Can we assume that the three justices recently appointed by Trump will not take that same view if Roe falls?

When Kennedy was elevated to the Supreme Court, he was known as one of the most conservative jurists in the country. But when it came to abortion and other liberties guaranteed by the Constitution, he did not have an agenda to eliminate constitutional rights. The current Republican-appointed Justices, two of whom were his law clerks, must now decide whether to follow his path.

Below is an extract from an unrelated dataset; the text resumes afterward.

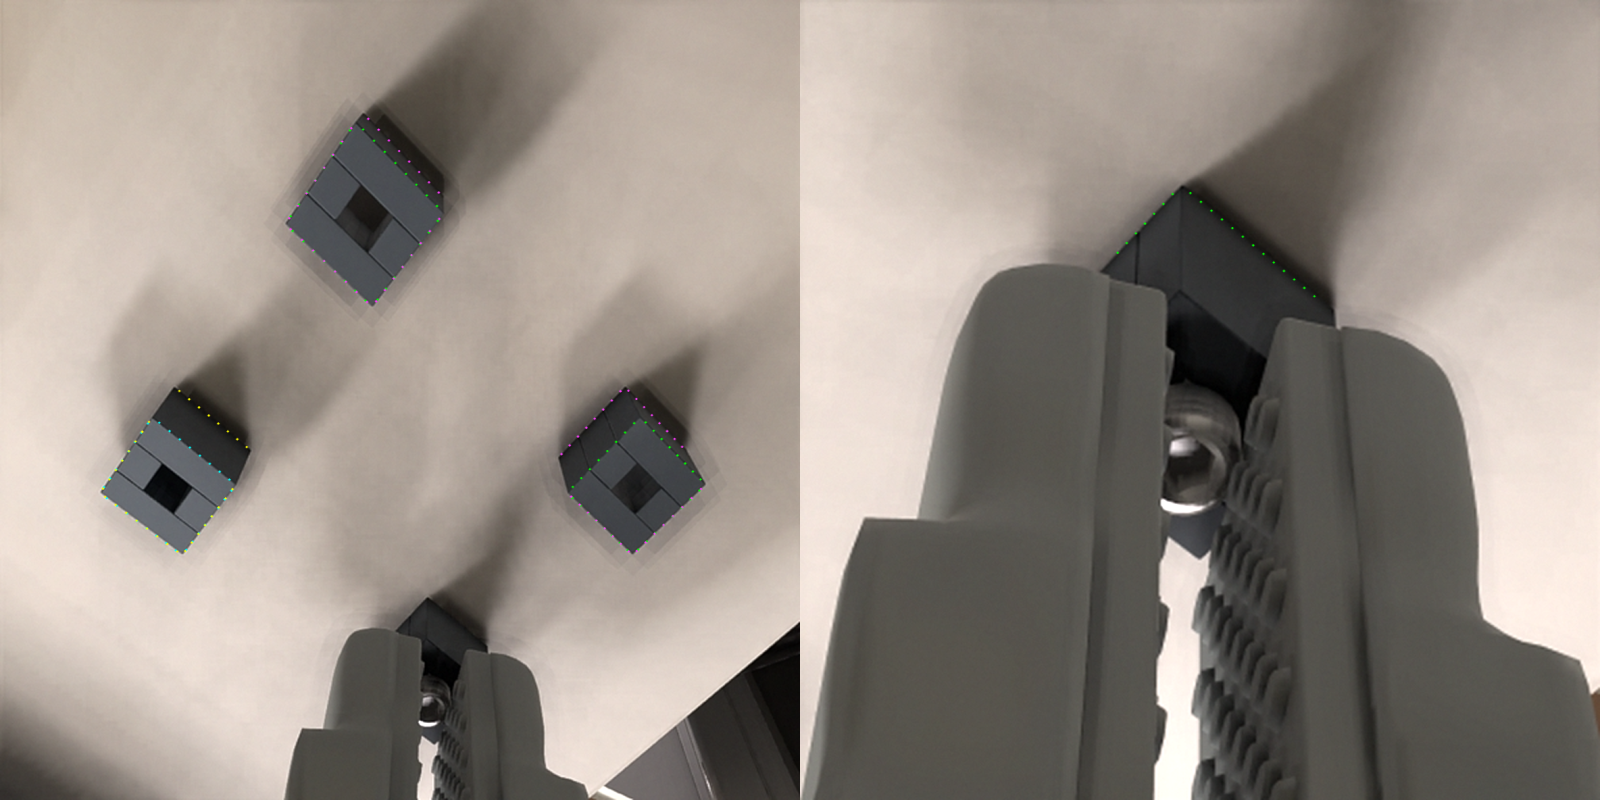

To paraphrase Kennedy's inspiring opinion for the majority in Obergefell, while many who disagree with the right to abortion and these other constitutional rights may have arrived at that conclusion based on sincere and honorable religious and philosophical premises, when that opposition becomes enacted into law and public policy, the necessary consequence is to put the imprimatur of the state itself on an outcome that demeans and stigmatizes those whose liberty is denied.

That would be even more true now if the Supreme Court itself, which is supposed to be the guardian of our constitutional rights, were instead to interpret the Constitution in a manner that deprives us of fundamental and long-recognized liberties, demeaning and stigmatizing so many whose liberty is thereby denied.